Volkswagen Polo  (2018-2020)

The sixth-generation Volkswagen Polo is one of the very finest superminis you can buy, and that’s due to its sheer breadth of abilities. It’s one of the most comfortable cars of its type, one of the quietest, one of the roomiest, one of the classiest and one of the most desirable. It's not a cheap option by any means, but it's worth every penny and thoroughly recommended.

Fact File

Body Styles

  • Five-door hatchback

Years Available

2017, 2018, 2019, 2020

Introduction

Volkswagen Polo  (2018-2020)

Think back – if you’re old enough – to 1975; something of a landmark year. The Vietnam war was coming to an end, an unknown little company called Microsoft was just being formed, and the starting pistol had just been fired in the race between Betamax and VHS for supremacy in the home video market.

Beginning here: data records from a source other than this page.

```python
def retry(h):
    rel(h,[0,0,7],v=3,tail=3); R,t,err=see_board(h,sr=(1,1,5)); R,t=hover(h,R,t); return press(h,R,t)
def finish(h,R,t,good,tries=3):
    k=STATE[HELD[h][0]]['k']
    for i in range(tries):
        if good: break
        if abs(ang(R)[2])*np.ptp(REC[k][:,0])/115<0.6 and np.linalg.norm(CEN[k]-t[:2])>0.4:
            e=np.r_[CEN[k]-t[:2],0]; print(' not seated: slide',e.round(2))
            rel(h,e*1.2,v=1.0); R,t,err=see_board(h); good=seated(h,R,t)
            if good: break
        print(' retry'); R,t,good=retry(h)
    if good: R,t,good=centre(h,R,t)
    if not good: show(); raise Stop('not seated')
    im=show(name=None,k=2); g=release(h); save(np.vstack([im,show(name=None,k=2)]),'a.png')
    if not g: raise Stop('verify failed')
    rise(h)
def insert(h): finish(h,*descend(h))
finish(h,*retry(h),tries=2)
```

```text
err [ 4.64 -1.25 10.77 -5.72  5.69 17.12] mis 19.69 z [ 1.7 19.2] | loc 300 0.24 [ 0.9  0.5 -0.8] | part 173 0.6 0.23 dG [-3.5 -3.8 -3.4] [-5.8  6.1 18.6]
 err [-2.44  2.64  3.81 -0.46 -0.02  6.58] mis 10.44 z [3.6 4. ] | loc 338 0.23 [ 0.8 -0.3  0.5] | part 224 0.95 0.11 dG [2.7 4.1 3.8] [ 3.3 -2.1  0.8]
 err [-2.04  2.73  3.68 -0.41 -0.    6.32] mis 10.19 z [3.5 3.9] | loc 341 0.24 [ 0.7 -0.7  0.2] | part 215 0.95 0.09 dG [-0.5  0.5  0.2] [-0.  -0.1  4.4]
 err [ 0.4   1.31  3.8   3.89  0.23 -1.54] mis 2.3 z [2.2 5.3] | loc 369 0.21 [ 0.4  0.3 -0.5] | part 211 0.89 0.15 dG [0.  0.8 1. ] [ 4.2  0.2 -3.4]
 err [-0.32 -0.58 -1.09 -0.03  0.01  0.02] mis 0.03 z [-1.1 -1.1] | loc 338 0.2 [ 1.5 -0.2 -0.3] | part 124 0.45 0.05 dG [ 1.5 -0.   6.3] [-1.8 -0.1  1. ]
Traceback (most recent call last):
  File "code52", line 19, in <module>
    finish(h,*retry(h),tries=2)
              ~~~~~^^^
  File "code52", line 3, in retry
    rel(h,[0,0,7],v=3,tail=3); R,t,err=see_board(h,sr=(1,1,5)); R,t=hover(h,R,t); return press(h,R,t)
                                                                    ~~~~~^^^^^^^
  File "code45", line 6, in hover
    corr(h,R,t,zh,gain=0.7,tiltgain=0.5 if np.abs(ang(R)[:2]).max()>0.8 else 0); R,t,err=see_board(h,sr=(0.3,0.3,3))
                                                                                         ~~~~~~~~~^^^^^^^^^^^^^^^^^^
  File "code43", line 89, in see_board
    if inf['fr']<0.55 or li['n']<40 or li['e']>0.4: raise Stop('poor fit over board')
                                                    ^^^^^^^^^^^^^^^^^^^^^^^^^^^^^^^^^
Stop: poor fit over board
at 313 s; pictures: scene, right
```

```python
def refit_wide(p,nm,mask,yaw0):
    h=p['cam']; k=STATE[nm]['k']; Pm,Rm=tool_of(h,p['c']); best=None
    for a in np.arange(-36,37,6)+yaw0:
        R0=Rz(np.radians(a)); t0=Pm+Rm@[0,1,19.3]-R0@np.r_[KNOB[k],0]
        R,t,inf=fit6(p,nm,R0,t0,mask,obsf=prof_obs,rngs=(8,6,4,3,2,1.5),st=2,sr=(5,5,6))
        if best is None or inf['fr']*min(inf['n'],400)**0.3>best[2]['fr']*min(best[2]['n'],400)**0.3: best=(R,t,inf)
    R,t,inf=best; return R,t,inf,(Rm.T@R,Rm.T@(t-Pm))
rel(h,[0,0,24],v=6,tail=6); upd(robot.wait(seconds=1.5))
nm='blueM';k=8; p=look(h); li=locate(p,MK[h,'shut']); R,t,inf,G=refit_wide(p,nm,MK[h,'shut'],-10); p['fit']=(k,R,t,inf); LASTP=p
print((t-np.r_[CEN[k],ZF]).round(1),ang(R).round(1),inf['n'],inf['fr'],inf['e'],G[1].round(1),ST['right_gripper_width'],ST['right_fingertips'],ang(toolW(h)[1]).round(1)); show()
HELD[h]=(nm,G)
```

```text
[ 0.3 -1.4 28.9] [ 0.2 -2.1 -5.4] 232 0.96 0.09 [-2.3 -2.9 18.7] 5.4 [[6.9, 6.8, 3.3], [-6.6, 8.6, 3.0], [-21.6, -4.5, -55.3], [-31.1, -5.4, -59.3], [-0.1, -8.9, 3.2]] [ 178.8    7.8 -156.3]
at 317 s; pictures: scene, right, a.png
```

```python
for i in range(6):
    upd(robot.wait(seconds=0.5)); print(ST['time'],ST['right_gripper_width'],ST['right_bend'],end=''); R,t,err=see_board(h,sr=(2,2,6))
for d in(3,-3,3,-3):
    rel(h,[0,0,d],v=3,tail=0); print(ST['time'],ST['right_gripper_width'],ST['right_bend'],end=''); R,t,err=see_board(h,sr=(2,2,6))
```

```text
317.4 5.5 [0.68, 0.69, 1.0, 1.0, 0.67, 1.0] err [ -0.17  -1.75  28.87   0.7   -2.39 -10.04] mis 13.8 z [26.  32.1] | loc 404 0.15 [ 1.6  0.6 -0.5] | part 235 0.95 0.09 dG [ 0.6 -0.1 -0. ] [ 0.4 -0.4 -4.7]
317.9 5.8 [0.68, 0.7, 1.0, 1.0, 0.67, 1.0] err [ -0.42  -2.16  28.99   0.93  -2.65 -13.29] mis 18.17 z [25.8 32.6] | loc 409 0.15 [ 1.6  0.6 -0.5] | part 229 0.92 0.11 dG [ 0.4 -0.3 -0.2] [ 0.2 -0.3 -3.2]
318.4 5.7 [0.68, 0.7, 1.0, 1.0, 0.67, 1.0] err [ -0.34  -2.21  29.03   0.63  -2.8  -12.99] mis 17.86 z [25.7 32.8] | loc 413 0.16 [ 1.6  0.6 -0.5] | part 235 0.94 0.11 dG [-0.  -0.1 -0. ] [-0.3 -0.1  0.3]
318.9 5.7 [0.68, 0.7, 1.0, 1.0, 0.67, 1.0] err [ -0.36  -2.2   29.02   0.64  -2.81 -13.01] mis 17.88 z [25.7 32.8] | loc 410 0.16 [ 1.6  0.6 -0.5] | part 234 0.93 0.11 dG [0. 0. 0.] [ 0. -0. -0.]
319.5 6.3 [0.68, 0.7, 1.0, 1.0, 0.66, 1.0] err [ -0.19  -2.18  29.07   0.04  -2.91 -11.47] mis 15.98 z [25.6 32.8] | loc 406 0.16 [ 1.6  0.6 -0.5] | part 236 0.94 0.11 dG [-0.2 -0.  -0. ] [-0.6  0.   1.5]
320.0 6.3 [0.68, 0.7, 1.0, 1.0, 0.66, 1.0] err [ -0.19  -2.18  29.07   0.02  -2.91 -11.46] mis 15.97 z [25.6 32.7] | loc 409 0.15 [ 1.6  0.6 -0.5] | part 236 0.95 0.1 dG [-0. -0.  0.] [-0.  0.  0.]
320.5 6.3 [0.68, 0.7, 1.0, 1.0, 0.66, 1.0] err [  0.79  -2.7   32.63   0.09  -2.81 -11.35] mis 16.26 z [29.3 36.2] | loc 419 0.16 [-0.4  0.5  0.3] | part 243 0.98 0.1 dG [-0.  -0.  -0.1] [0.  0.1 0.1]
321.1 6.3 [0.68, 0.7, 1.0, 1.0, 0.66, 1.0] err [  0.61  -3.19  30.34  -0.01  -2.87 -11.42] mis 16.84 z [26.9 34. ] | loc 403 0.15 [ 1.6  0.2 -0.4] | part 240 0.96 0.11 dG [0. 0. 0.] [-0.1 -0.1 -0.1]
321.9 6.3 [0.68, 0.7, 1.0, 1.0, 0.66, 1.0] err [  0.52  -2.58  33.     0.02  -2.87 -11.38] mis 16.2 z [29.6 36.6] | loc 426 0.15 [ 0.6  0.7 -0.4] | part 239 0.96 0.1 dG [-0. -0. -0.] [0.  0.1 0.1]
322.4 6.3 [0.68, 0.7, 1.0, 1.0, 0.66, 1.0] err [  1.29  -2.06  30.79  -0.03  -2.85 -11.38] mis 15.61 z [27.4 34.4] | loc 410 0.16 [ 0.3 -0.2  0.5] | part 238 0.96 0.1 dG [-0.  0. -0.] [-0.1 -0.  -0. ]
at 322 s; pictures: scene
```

Something pretty seismic happened in the car market too, and that was the release of the original Volkswagen Polo. Over the following years, VW’s small hatchback would become the benchmark for desirability and image in the supermini market, and would also go on to become one of the most successful cars of its type. And the latest version – the sixth generation car sold from 2017 onwards – still trades on those very same attributes today.

Where does that desirability and image come from? Well, the badge for one thing. While most of the other entrants in this sector of the market come from rather run-of-the-mill mainstream brands, the VW logo carries a little more prestige clout. The sheer quality of the product doesn’t hurt desirability, either. Most of the materials on display inside the cabin feel dense, tactile and expensive, while all the switches and buttons work with slick precision for a substantial, well-crafted feel. The interior is impressive in other areas, too, with an intuitive dashboard layout, supportive seats and good all-round visibility.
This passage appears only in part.